Sunday, 19 February 2012

Saint Brigid and Imbolc


Having touched on the aspects of Saint Brigid as the harbinger of spring in Ireland, it is perhaps now time to examine the notion that Saint Brigid is no more than a thinly-disguised pagan goddess, whose feast is an unconvincing Christianization of the Celtic festival of Imbolc. This line is trotted out as unquestioned fact on neo-pagan websites and has even been accepted by popular writers on modern 'Celtic Christianity'. However, as scholar Christina Harrington points out, the evidence for this belief is neither strong nor conclusive. She sees the patronage of women as being the only real connection between the goddess and the saint:
The saint’s feast day fell in Imbolc, the official start of spring in the native Irish calendar. Cormac’s Glossary has an entry on imbolc, defining it as ‘the time the sheep’s milk comes’, but does not identify the festival with Brigit.
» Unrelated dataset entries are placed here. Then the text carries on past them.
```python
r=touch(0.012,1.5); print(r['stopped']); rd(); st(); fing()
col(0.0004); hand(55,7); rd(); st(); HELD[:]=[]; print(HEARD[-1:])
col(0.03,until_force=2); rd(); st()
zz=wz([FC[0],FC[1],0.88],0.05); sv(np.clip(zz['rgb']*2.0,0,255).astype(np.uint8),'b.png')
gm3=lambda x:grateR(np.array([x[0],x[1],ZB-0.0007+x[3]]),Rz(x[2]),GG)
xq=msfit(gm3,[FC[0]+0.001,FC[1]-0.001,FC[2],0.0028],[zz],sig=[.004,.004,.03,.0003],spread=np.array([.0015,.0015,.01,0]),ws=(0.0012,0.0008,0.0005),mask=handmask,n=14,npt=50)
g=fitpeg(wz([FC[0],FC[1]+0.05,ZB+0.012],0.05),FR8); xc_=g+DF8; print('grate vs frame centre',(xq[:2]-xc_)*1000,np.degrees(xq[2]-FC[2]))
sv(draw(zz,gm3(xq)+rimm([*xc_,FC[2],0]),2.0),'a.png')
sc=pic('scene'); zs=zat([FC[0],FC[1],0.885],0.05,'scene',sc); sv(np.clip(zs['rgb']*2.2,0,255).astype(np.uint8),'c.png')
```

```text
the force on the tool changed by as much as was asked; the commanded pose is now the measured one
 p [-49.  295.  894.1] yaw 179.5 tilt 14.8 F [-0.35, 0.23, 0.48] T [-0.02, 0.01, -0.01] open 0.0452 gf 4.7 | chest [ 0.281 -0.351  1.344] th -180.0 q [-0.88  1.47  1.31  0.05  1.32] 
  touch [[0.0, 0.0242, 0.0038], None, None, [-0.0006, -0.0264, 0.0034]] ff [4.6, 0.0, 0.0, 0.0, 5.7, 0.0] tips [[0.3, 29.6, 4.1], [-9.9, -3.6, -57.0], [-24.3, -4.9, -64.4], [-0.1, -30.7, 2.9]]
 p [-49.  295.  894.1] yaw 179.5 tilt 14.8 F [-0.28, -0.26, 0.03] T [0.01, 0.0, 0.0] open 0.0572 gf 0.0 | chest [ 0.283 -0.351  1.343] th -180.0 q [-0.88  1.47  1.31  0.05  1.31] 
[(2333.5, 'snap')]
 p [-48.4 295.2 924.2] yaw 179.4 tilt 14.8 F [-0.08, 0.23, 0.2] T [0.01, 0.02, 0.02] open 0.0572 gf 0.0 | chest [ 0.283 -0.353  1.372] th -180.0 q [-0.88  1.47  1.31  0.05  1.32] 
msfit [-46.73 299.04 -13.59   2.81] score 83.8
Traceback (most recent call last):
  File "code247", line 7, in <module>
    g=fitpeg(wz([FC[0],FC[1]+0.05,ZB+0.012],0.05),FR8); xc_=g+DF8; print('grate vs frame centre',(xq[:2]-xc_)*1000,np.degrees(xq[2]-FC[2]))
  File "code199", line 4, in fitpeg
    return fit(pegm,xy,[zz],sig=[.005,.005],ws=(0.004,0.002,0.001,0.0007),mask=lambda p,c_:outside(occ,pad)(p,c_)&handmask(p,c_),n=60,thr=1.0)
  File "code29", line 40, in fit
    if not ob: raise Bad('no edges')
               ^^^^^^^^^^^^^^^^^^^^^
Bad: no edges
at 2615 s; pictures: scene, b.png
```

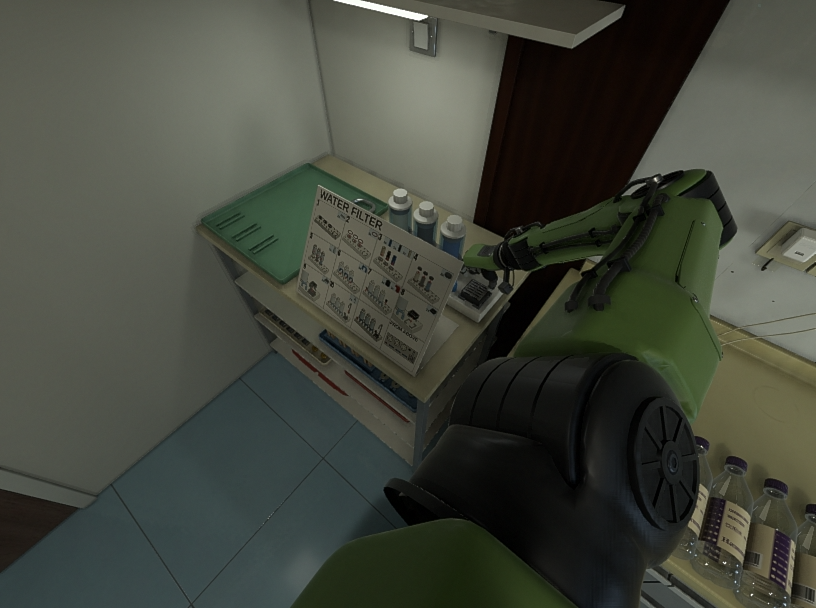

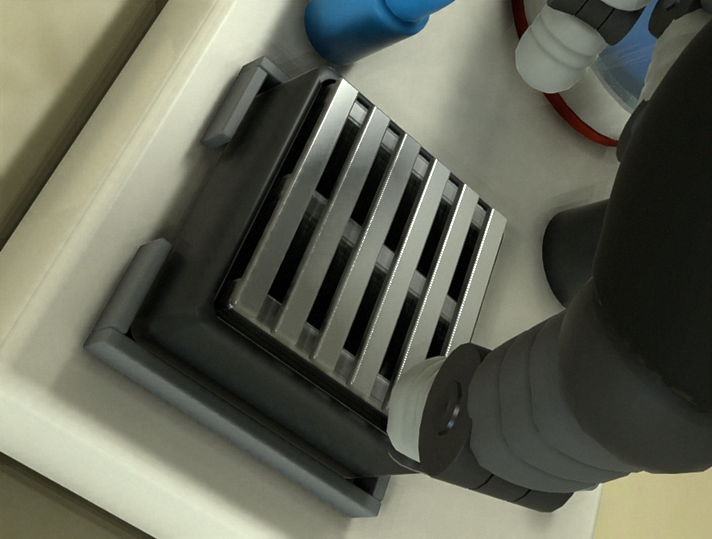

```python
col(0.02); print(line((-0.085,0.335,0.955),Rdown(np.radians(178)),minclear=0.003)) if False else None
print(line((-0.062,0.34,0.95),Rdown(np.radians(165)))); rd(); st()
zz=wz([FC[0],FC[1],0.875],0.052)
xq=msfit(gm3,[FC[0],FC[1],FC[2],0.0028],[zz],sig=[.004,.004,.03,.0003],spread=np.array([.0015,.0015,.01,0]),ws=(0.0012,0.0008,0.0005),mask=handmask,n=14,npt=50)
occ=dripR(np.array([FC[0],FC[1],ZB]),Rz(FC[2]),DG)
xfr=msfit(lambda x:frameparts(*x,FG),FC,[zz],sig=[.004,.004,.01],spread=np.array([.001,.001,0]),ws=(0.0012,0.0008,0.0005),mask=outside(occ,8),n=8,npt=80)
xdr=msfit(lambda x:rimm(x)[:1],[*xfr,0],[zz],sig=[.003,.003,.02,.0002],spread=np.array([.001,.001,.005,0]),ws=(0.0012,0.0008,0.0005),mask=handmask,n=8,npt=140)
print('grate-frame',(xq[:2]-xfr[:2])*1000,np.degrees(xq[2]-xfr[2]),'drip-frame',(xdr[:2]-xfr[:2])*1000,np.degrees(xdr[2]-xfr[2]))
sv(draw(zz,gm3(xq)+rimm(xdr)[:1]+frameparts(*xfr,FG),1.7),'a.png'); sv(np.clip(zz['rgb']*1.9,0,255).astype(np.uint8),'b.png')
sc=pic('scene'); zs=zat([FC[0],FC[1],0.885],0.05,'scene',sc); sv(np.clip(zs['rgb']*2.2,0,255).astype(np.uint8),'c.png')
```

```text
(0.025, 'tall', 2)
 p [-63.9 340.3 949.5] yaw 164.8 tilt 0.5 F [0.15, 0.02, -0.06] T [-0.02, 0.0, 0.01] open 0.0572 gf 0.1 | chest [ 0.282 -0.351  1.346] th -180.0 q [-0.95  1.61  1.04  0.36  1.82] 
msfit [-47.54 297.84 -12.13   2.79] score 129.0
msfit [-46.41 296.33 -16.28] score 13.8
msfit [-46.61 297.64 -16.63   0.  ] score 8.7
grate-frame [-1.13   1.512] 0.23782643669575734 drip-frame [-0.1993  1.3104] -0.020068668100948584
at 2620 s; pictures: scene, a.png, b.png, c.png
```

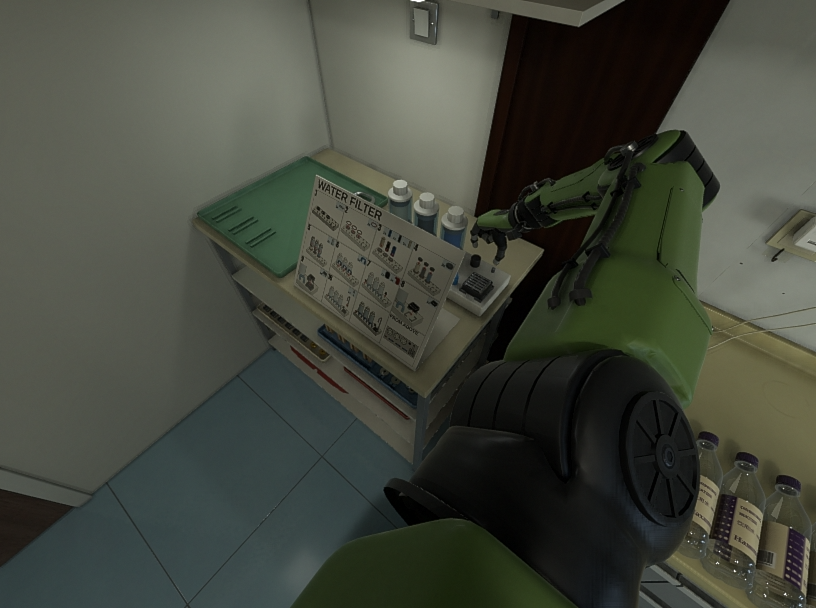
Care of sheep was a specifically women’s activity in early Ireland, and there are stories of Saint Brigit shepherding and making dairy products, but it must be remembered that the girl, as the daughter of a slavewoman, is portrayed doing what non-noble girls would do normally. Nowhere, in fact, is Imbolc said to be the festival of the goddess Brigit, and beyond that, the goddess’s attributes do not include sheep care. It is only the connection to women that is marked.
[Emphasis mine]

Christina Harrington, Women in a Celtic Church- Ireland 450-1150 (Oxford University Press, 2002), 63-4.

Harrington's book is an excellent read, and I will go on to look at other elements of the goddess versus saint debate which she reviews - the perpetual fire at Kildare and the oak tree. The evidence for those too rests on equally uncertain foundations.